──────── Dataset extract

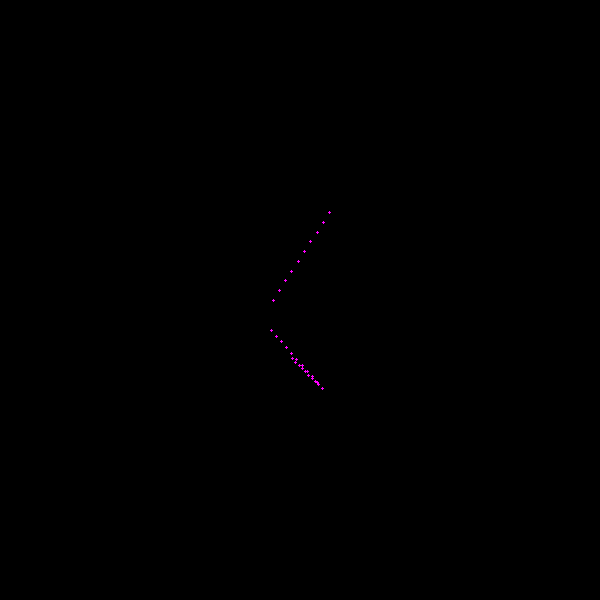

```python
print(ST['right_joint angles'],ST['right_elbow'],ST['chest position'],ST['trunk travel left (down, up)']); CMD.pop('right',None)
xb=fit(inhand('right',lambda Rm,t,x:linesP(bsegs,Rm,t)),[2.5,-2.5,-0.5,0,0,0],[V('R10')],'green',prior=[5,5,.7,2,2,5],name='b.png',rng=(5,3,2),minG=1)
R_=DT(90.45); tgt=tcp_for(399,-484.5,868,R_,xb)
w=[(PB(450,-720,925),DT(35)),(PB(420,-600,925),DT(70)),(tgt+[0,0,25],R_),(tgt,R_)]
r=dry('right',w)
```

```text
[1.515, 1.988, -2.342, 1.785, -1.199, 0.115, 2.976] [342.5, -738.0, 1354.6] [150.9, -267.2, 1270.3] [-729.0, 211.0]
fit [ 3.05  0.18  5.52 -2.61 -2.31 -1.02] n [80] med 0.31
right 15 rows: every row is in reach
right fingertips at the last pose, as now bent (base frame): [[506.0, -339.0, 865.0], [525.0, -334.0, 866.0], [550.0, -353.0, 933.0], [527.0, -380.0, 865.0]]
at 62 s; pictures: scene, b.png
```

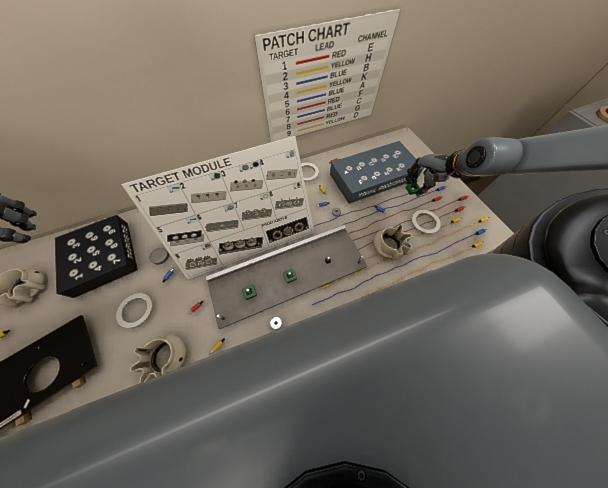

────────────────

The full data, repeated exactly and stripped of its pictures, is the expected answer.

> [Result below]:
```python
print(ST['right_joint angles'],ST['right_elbow'],ST['chest position'],ST['trunk travel left (down, up)']); CMD.pop('right',None)
xb=fit(inhand('right',lambda Rm,t,x:linesP(bsegs,Rm,t)),[2.5,-2.5,-0.5,0,0,0],[V('R10')],'green',prior=[5,5,.7,2,2,5],name='b.png',rng=(5,3,2),minG=1)
R_=DT(90.45); tgt=tcp_for(399,-484.5,868,R_,xb)
w=[(PB(450,-720,925),DT(35)),(PB(420,-600,925),DT(70)),(tgt+[0,0,25],R_),(tgt,R_)]
r=dry('right',w)
```

```text
[1.515, 1.988, -2.342, 1.785, -1.199, 0.115, 2.976] [342.5, -738.0, 1354.6] [150.9, -267.2, 1270.3] [-729.0, 211.0]
fit [ 3.05  0.18  5.52 -2.61 -2.31 -1.02] n [80] med 0.31
right 15 rows: every row is in reach
right fingertips at the last pose, as now bent (base frame): [[506.0, -339.0, 865.0], [525.0, -334.0, 866.0], [550.0, -353.0, 933.0], [527.0, -380.0, 865.0]]
at 62 s; pictures: scene, b.png
```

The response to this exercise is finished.